As we previously reported here and here, between October 1 and December 14, 2016, the Government Accountability Office (GAO) lacked jurisdiction to hear most civilian agency task order protests (its jurisdiction over protest of Department of Defense (DoD) task order awards was unaffected by the lapse). On December 14, President Obama signed legislation reinstating GAO’s jurisdiction over protests of civilian task orders greater than $10 million. He subsequently signed the National Defense Authorization Act (NDAA) of 2017, which raised the threshold for DoD task order protests from $10 to $25 million.
In a recent decision resolving two requests for reconsideration, GAO refused to reconsider protests filed during the two-month interval, highlighting that the legislation restoring civilian agency task order jurisdiction does not apply retroactively. In a separate decision, GAO held that it does have jurisdiction over supplemental protests, despite the revised DoD task order threshold, using the date of the initial protest as the benchmark.
The Federal Acquisition Streamlining Act of 1994 granted GAO limited jurisdiction over task order protests that challenged the task order for increasing the scope, period or maximum value of the underlying contract. In 2008, the NDAA extended GAO’s protest jurisdiction to include protests of task order awards over $10 million on other grounds. This provision was originally set to expire in May 2011, but it was extended through September 30, 2016. The DoD task order jurisdiction was subsequently made permanent but Congress strangely left the civilian task order jurisdiction expiration date – September 30, 2016 – in place.
As a result, on October 1, 2016, GAO’s general civilian task order jurisdiction lapsed. For that reason, GAO dismissed several protests filed between October and before that jurisdiction was restored in December 2016. See, e.g., Analytic Strategies LLC; Gemini Indus., Inc., B 413758.2, et al., Nov. 28, 2016; HP Enter. Servs., LLC, B-413382.2, Nov. 30, 2016; Wyle Laboratories, Inc., B-413989, Dec. 5, 2016.

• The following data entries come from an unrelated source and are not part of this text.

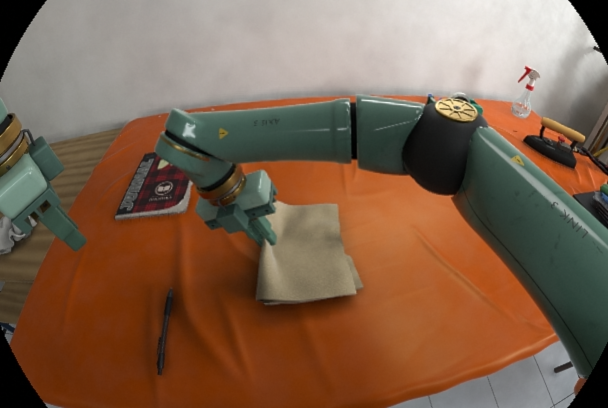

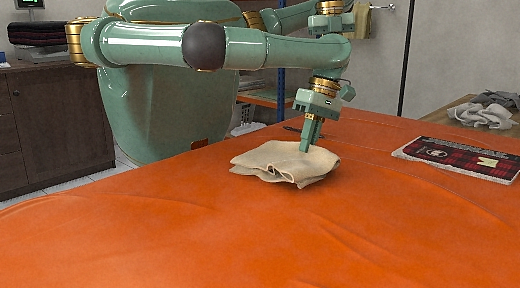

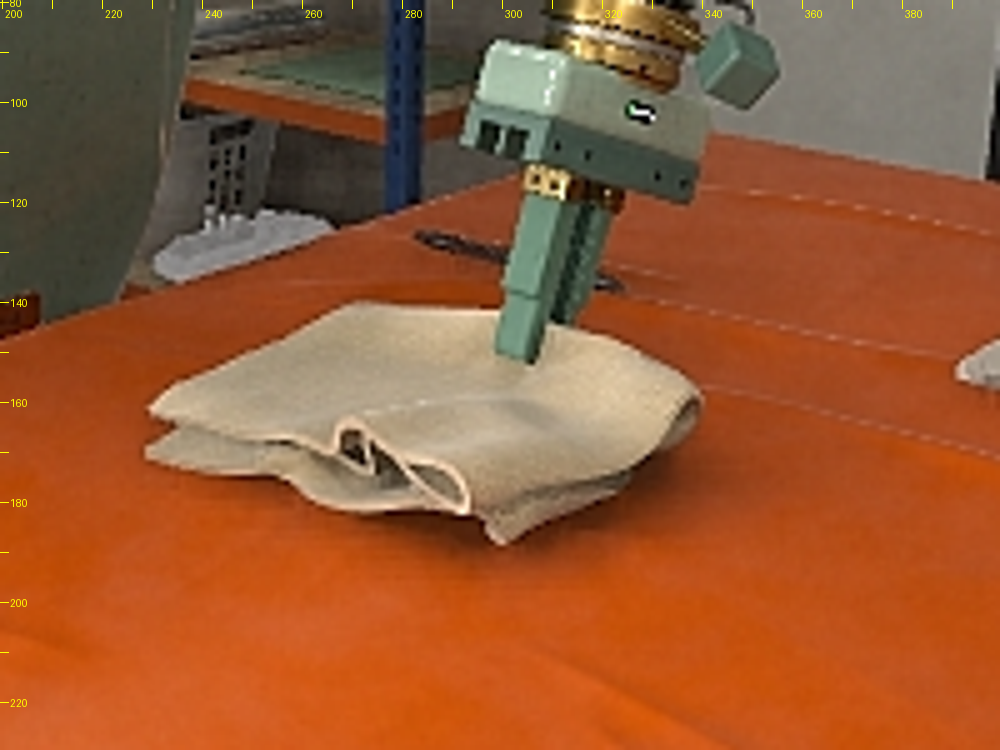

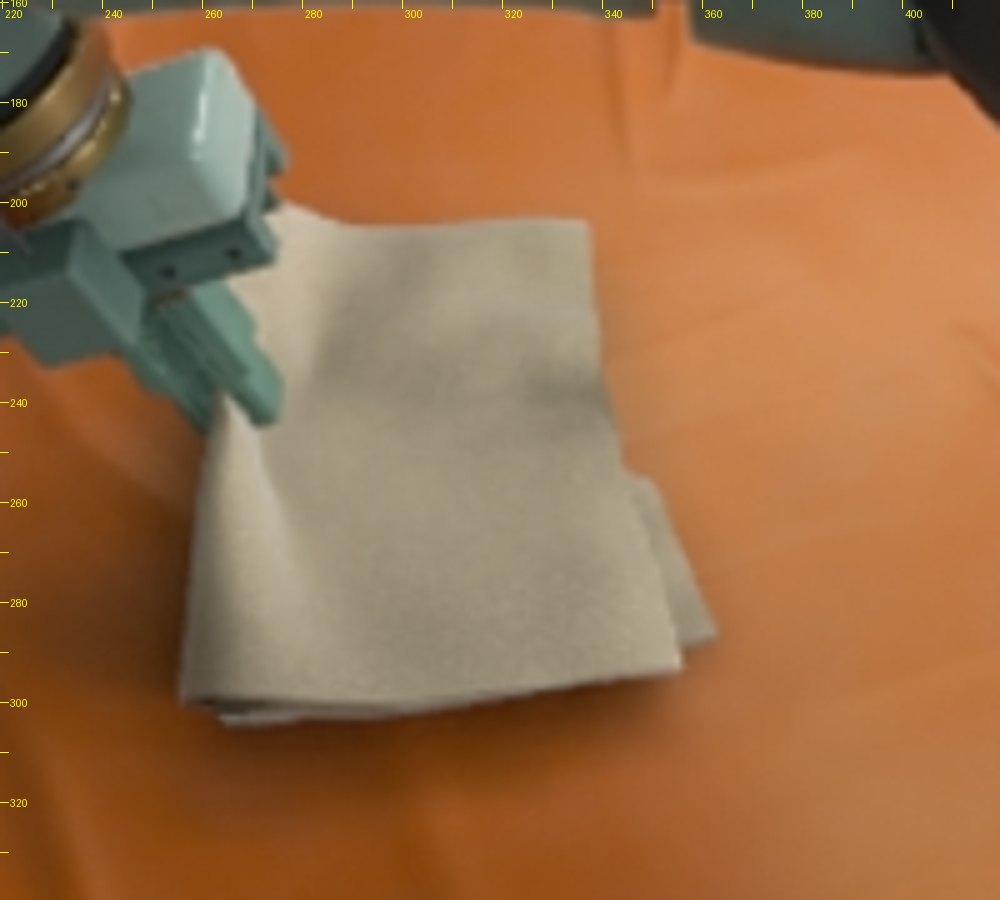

Following dismissal of the protests brought by Analytic Strategies, LLC and Gemini Industries, Inc., each filed a request for reconsideration. Both argued that Congress intended the legislation to apply retroactively, giving GAO jurisdiction during the two-month gap between October 1 and December 14. Analytic Strategies and Gemini Industries cited legislative history from the House Committee on Oversight and Government Reform, identifying that the purpose of the bill would be to eliminate disruption of the protest process and prevent a gap in GAO’s “existing authority to hear protests of civilian task and delivery order contract awards over $10 million.”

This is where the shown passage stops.